Looks like some in Europe see the same problem there...Other Wanderer said:I've said this about 20x, so what you interpret as condescension is more like absolute frustration with a tribe of people who create a problem, wonder why it exists, and then get mad when it shows up on their doorstep.
Defining Problem - Dictatorship
The Middle East is fucked up precisely because the US is running the same colonial policy in the area that its predecessors, the British, ran too. The cornerstone of that policy was the idea that resource control, specifically oil, was a zero sum game, and one had to own the regimes to own the oil.
You continue to come back with this nonsense that the US isn't the only one funding them. TQM chimed in rubbish about the Soviets. The Soviets never had the regional control the US did, because, surprise, surprise, it is very hard to convert deeply religious people to hard-core Communists. Besides, as TQM and you never replied, the Russians have been a non-factor for close to a decade, and US support for dictators has not moved one iota.
Without US support, which is personal to the dictator, comprehensive to his armed forces, secret police, and instruments of repression, the support of other countries (France, Germany, Britain, whatever) is meaningless.
The US is absolutely responsible, to a great degree, to the largest real problem in the Middle East, the repression of ordinary citizens by brutal governments, done in the name of resource control.
Terrorism and Dictatorship
The central problem the West has identified, terrorism, as coming from the Middle East, is laughably easy to solve. Except we don't want to acknowledge the reality of solving it. The kind of violence we face is being launched by private armies. When the public sector fails to do something for decades, it isn't surprising that the private sector steps in ,and the public sector does nothing about it.

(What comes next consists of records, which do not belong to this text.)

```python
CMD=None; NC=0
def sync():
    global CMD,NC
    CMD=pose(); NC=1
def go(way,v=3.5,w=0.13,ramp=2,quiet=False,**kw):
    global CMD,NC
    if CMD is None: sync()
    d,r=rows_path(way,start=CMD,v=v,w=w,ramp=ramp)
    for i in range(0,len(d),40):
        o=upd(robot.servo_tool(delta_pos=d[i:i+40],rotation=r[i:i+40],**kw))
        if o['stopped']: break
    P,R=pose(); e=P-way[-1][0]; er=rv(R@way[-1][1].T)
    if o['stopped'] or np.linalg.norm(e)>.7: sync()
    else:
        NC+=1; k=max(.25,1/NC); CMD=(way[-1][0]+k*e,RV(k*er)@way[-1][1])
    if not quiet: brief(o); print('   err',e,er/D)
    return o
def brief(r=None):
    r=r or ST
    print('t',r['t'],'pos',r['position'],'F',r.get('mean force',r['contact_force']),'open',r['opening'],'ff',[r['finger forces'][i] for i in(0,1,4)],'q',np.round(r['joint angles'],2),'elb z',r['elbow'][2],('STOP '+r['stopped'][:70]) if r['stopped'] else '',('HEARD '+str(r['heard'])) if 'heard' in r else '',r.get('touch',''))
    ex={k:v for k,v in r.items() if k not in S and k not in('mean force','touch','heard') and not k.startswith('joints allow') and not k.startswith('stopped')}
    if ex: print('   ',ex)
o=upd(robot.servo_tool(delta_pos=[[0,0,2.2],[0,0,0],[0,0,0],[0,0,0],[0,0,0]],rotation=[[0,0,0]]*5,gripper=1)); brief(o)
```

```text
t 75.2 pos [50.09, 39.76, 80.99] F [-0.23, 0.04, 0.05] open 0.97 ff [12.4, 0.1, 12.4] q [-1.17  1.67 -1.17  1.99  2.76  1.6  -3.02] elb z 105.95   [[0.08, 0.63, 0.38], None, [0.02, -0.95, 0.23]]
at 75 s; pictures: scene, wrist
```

The public sector, the government, in Middle Eastern countries, has no legitimacy, popular support, etc. So when private warlords (Bin Laden, etc.) create their own armies ,there is no popular support to do anything about them - why bother, when they act as a counter-weight to brutal regimes that people are fed up with the US funding - why not fuck them as they fuck us, goes village idiot thinking over there.
If you want to solve terrorism, you allow legitimate governments to do what legitimate governments do - arrest, kill, finish off criminals, with massive public support needed in any country to catch a band of criminals. If there are criminals in government, why does anyone feel motivated to address the criminals in the streets?
The US has done nothing to signal that it will not militarily overthrow a democratic government if it doesn't like the results of that democracy. Hey, even a dictatorship like China found out you can't live in a dreamworld for too long when you have to feed people - you grow up and start to trade with neighbours to survive. You can't drink oil - it has to be sold somewhere, to someone, and the biggest buyers are here. Any legitimate government would see that, and even your favourite whipping boy here, Iran, dutifully sells its oil to Europeans who make its market.
The solution is pretty simple - stop backing thug regimes, stop overthrowing those who replace them with popular support, get rid of this xenophobic reaction to Islam, and just have the patience to recognize that even if we don't like a regime, it will eventually have to do business with us because there is no place else to go.
And then, you'll be able to wipe out private armies and many other problems as a condition of joining the real world.
http://www.xxx.org.uk/pdf/essay_youngs_arab_democracy.pdf
I think we agree on the issue just not where the blame lies. There were dictators violation human rights in the Arab world before we were a player there and they're doing the same thing now - I think you can solve for the constant.